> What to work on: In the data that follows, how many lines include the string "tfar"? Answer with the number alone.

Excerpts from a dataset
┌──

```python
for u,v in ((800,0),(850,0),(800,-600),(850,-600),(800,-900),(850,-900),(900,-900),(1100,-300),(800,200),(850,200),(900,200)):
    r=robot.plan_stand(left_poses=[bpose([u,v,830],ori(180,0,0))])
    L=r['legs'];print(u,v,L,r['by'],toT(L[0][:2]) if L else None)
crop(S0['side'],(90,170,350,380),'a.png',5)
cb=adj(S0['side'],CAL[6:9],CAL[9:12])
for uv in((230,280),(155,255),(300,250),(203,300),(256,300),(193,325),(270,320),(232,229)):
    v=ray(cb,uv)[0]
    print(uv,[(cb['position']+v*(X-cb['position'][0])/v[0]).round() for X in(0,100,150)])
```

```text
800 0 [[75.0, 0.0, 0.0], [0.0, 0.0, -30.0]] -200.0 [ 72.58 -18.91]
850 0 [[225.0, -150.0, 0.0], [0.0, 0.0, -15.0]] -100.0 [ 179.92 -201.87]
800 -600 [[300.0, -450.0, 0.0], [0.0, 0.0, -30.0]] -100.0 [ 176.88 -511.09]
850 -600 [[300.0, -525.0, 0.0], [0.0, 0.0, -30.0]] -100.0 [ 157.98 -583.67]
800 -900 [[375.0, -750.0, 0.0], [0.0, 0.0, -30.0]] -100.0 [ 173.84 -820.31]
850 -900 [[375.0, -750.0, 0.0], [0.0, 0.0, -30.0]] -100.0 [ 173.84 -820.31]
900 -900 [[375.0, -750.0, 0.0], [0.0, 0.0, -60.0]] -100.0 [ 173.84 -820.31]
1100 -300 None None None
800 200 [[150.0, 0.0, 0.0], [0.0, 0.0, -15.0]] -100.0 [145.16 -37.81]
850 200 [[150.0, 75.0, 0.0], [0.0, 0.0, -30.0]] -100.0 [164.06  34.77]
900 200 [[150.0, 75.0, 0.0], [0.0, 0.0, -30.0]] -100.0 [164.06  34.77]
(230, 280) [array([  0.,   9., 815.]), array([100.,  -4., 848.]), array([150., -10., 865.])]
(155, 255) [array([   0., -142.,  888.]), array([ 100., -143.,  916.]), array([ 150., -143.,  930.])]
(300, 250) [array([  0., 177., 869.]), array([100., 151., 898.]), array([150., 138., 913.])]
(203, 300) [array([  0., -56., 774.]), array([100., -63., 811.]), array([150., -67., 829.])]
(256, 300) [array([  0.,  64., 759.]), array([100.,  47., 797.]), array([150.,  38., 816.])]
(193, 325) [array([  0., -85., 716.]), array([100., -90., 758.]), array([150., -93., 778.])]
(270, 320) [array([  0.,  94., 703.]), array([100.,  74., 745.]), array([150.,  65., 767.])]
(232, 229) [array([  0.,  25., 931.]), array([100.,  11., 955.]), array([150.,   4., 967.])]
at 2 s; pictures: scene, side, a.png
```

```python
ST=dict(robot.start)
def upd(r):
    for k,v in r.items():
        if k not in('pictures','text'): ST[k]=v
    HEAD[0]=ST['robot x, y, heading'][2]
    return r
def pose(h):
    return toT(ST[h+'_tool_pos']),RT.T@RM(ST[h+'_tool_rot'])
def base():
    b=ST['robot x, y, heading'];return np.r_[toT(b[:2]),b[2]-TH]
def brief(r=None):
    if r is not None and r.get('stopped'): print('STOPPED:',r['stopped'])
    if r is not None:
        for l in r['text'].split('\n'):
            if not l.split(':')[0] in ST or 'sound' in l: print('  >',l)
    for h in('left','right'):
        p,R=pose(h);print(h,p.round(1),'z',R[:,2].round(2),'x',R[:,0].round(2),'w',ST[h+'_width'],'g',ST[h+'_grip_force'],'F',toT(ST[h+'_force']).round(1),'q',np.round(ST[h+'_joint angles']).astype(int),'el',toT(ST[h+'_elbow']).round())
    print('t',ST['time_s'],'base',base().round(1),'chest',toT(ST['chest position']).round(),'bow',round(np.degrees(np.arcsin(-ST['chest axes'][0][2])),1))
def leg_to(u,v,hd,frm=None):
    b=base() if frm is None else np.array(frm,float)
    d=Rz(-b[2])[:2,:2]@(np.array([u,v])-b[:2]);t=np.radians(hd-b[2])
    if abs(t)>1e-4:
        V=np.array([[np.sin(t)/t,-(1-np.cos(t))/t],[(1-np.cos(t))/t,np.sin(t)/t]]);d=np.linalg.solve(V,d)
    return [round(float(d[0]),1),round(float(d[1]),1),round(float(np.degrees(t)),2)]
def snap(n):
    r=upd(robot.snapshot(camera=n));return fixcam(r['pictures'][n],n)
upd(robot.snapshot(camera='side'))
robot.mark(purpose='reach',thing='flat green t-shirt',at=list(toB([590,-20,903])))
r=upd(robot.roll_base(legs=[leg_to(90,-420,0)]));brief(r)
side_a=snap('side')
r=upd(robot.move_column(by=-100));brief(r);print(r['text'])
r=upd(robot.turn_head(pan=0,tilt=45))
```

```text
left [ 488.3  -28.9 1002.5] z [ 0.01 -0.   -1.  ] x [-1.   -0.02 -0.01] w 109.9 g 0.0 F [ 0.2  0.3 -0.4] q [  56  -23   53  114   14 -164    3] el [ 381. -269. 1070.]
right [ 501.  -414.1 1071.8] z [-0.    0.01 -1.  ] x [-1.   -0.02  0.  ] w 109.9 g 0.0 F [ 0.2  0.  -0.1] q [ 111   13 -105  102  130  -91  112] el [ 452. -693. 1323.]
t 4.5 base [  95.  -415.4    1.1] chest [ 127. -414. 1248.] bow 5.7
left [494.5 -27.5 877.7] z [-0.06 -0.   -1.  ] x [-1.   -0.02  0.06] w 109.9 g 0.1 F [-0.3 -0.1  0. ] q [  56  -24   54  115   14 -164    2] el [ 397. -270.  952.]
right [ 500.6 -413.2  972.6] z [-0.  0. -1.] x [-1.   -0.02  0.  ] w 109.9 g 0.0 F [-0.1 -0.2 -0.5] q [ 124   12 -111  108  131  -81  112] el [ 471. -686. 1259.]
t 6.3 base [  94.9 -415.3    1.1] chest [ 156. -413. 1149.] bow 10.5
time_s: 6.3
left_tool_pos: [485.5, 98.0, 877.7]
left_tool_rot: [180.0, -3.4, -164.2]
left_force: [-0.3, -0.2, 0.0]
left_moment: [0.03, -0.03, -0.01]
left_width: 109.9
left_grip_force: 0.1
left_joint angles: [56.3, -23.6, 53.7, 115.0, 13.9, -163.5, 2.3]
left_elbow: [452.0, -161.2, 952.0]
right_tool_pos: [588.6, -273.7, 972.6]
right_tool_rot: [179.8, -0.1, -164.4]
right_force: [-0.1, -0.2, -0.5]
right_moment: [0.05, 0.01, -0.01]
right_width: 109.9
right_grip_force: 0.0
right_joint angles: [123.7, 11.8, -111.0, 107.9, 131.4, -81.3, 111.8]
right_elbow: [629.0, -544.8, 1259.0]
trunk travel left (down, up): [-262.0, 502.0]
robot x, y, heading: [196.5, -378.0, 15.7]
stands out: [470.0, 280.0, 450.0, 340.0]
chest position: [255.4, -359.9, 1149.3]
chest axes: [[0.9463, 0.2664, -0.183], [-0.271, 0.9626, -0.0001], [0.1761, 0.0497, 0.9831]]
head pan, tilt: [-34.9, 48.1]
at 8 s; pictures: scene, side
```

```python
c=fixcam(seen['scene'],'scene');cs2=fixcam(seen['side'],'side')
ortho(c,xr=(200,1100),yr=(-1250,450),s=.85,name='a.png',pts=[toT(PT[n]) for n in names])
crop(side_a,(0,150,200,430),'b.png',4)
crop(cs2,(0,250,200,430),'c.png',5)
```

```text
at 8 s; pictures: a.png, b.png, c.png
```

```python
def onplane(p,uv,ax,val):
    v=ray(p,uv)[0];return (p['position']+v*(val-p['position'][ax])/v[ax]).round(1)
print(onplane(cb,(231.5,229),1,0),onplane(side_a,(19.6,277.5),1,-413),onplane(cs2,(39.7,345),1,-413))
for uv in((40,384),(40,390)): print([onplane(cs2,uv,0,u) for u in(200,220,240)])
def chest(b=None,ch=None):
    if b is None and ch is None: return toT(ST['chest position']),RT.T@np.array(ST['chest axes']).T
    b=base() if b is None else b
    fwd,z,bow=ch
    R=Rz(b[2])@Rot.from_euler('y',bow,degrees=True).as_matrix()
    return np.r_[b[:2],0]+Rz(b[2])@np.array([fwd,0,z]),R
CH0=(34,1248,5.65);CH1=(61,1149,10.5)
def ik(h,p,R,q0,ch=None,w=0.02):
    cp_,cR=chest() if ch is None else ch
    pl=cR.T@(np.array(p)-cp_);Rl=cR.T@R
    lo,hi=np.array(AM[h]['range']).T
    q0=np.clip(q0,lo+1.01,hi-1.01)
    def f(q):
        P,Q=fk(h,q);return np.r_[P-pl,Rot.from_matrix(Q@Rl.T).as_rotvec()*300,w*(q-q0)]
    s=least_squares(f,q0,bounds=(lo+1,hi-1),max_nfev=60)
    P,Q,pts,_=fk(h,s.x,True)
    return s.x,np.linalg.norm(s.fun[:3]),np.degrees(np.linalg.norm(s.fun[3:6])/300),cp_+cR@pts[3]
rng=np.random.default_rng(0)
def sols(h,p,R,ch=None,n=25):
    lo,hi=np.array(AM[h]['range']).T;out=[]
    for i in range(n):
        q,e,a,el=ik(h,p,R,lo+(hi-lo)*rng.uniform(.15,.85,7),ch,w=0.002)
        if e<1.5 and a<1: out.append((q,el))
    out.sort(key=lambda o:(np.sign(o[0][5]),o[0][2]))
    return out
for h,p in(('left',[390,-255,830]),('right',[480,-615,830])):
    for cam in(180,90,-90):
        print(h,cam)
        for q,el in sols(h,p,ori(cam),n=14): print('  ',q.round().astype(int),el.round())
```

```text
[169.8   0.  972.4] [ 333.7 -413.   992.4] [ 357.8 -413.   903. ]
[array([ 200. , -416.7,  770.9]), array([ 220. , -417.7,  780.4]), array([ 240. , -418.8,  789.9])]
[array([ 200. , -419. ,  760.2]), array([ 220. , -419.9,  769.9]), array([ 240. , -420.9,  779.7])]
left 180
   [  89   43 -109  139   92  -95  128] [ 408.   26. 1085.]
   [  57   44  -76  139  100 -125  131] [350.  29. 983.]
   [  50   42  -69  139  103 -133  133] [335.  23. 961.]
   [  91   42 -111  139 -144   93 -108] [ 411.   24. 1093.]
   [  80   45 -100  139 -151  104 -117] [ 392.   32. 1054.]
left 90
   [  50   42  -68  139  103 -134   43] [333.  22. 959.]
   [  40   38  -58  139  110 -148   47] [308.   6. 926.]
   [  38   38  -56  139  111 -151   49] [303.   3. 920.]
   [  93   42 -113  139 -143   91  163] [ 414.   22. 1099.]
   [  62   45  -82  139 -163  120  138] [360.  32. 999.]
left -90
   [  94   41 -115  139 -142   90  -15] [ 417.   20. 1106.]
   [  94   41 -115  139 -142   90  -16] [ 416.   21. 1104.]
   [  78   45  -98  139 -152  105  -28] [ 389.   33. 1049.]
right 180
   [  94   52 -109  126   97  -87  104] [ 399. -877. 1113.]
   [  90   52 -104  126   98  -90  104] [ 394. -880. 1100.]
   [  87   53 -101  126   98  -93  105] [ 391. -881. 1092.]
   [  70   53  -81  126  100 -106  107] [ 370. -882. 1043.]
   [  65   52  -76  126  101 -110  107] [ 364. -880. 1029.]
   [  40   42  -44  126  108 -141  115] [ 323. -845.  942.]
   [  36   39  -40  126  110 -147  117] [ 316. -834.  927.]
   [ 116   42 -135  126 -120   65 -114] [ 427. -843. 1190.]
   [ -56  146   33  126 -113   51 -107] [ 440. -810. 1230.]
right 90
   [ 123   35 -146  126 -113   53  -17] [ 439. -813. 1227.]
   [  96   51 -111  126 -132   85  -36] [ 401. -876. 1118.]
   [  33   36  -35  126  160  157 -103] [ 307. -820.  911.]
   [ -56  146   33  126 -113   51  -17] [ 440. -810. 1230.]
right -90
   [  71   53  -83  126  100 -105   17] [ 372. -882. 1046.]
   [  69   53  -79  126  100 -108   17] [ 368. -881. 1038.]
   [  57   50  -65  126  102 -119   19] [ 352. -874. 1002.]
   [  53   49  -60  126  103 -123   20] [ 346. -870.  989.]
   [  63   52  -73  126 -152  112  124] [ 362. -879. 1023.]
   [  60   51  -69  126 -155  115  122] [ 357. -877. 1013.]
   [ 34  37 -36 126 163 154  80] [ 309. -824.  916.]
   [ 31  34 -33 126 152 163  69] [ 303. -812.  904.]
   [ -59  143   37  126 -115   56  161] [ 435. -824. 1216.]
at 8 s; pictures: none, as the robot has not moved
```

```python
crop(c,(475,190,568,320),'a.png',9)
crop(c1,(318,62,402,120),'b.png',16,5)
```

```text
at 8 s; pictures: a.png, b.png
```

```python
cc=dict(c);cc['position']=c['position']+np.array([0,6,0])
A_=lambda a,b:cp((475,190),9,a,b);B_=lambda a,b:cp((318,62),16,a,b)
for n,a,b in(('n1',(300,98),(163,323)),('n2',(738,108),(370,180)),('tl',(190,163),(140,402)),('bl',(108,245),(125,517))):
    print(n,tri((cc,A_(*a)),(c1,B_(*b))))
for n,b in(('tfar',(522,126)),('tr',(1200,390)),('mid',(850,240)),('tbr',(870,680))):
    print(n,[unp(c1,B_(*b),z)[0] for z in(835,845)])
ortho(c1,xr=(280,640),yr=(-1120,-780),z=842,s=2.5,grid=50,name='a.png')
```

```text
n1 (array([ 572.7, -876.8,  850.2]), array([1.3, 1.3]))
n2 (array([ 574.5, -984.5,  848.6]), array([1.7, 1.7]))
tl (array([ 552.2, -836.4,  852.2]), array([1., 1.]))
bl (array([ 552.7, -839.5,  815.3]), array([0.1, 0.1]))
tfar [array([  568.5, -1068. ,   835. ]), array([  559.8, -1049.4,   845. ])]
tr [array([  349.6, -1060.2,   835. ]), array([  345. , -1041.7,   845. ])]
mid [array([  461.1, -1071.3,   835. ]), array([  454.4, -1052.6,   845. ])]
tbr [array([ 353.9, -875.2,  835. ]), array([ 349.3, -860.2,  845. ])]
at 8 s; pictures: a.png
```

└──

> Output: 2